一般的には主充電の完了後などに、端子電圧や電池温度の維持を目的にチョロチョロと小電流で断続的な補充電を行うことです。一般的に販売されている電池の充電では過充電につながりやすく、セルの寿命短縮や性能低下を招くものとして嫌われることが多いです。通常は要らない機能ですが、目的意識をもってわざとトリクルをかける場合もないわけではありません。例えば、セルの保温目的にトリクルかけるとか(寿命は犠牲に)。

これは即ち「追い充電」の一種なわけですが、
いわゆる通常の「追い充電」は、いったん充電を完全にカットして
「バッテリーの端子電圧やセル温度を下げた後、改めてデルタピークが出るまで充電し直す」というものです。
これに対してトリクル充電はデルタピークも出さず、端子電圧も下げず、ただひたすら緩やかな過充電を延々と続けていく、というもの。セルに良くないことはその原理からして明らかですから、通常はお勧めでないのです。

ですのでトリクル充電を使う際は、ちょっと工夫した使い方が必要になります。デルタピークカット方式を採用している充電器は
「〇〇mV下がったら充電を終了する≒満充電」というのが一般的な満充電の解釈になります。しかし厳密に言ってしまえば満充電ではありません。
通常、満充電に近づくにつれて電圧は上がらなくなり、単位時間当たりの熱に変換される量が増加していきます。するとセル温度が上昇し、自己放電率も高くなっていきます。そのため電気を入れてるそばから電気が抜けていくという状態に陥り、ただセル温度だけが上昇していくだけになります。

ですのでデルタピークが出た後にトリクルを掛けてもあまり意味はないわけです。
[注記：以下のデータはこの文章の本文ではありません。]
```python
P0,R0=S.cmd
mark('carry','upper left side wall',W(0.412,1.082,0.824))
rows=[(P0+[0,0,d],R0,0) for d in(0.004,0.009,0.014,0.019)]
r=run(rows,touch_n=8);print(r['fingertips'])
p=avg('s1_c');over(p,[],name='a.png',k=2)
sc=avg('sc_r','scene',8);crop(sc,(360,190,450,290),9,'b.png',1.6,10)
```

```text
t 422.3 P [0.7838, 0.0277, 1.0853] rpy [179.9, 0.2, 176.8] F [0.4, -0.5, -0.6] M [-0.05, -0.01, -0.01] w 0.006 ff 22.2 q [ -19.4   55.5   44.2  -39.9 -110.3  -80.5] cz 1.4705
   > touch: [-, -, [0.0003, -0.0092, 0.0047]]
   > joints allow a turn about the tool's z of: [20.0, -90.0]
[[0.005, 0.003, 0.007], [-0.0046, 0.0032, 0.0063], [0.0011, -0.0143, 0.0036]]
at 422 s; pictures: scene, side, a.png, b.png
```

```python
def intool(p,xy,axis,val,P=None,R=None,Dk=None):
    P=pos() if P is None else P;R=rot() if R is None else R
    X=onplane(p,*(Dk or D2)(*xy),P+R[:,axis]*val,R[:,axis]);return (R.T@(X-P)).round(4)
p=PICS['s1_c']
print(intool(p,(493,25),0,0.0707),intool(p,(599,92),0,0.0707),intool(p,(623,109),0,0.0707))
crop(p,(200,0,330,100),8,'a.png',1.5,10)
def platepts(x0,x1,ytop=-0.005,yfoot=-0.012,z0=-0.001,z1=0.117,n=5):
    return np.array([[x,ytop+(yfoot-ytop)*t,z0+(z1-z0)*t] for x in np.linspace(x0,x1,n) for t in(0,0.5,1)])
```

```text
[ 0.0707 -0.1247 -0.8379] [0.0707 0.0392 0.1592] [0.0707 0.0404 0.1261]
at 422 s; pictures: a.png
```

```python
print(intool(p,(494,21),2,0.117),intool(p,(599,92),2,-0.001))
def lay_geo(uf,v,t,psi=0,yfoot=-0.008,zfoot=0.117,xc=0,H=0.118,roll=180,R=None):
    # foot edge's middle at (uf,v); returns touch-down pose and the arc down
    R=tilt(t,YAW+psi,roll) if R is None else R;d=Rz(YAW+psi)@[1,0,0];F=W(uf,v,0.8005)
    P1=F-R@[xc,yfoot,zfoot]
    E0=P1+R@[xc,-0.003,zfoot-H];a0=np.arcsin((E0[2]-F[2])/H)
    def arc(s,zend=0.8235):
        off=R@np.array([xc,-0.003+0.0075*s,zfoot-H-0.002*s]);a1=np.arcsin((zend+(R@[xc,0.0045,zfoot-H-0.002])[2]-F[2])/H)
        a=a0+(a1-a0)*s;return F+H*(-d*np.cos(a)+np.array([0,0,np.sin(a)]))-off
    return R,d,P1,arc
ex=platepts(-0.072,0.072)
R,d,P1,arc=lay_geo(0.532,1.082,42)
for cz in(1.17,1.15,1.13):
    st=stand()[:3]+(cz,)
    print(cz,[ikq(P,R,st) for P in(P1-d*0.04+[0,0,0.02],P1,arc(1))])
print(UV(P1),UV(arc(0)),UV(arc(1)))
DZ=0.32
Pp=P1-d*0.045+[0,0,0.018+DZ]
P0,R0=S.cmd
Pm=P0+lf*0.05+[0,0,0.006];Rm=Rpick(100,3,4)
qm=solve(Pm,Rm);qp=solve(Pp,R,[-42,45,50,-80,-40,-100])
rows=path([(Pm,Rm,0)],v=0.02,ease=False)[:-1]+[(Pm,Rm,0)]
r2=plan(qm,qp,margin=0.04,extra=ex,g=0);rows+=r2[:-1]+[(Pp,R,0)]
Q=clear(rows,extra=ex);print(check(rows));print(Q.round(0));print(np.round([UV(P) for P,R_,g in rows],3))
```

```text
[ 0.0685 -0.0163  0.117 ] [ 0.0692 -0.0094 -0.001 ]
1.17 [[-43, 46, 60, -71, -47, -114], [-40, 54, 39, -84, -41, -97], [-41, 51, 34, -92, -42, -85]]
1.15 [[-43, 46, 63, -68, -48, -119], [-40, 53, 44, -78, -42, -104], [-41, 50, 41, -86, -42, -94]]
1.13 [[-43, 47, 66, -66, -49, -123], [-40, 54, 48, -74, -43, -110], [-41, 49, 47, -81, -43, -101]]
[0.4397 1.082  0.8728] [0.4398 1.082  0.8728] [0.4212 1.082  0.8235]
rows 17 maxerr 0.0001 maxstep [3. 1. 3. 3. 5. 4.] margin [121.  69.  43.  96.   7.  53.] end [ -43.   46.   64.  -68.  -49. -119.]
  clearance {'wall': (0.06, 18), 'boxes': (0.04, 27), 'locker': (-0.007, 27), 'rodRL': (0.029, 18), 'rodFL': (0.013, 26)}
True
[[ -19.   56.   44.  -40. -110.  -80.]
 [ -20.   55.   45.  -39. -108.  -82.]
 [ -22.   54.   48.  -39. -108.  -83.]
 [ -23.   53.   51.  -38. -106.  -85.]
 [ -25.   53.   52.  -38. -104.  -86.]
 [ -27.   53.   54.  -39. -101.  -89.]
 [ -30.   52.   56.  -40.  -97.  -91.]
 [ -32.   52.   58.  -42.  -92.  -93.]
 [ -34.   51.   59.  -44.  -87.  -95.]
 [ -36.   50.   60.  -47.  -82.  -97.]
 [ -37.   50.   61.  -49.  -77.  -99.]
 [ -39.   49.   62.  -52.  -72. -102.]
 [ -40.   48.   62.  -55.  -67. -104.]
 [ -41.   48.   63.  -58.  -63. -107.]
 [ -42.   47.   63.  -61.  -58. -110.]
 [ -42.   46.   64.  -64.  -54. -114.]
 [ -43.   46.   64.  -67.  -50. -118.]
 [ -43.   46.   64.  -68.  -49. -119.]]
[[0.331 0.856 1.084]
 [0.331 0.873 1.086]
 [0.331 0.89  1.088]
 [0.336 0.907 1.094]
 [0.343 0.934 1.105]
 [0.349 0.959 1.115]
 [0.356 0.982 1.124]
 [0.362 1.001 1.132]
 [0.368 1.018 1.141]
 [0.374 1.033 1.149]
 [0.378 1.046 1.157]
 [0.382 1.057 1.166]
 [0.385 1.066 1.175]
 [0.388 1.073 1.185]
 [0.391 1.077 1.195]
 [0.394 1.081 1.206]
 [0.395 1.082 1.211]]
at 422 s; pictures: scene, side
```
なのでデルタピークが出る前に一度カットして、そこからトリクルを掛けて、セル温度と満充電のピークを揃えるのが一番現実的な方法だと思います。

保安用の照明具などに仕込まれているバッテリーは、常に微小電流で充電されています。こういうのがトリクル充電の典型的な例です。
こういった用途に使われているセルは、一般用とは異なり、過充電に強い特殊仕様です。RC用などは大電流放電の特性を強化していますが、容量を追い込んでいる関係上、過充電には強いとはいえません。家電用も同様にある程度の安全マージンを取っているとは言え、そのような設計はしていません。

過充電に強くする、というのは、過充電により電解液の水分の電気分解が始まったときにセル内部の正極側に発生した酸素ガスを、負極の水素急増合金に残っている余分の水素と反応させ、水に戻すという安全機構を強化している、ということだと思われます。
つまり、正極と負極の活物質の分量が極端にアンバランス(負極のキャパが大きい)だと、負極の活物質ばかりを詰め込んでしまって正極側の活物質が少なくなり、それだけ容量が減ることになりますから過充電対策を念入りにやると容量的には不利になります。

過充電での安全マージンを削れば、それだけ高性能なセルが作れることになります。いわゆるロット違いの同銘柄の性能差の原因にはこのへんの事情もありそうですね。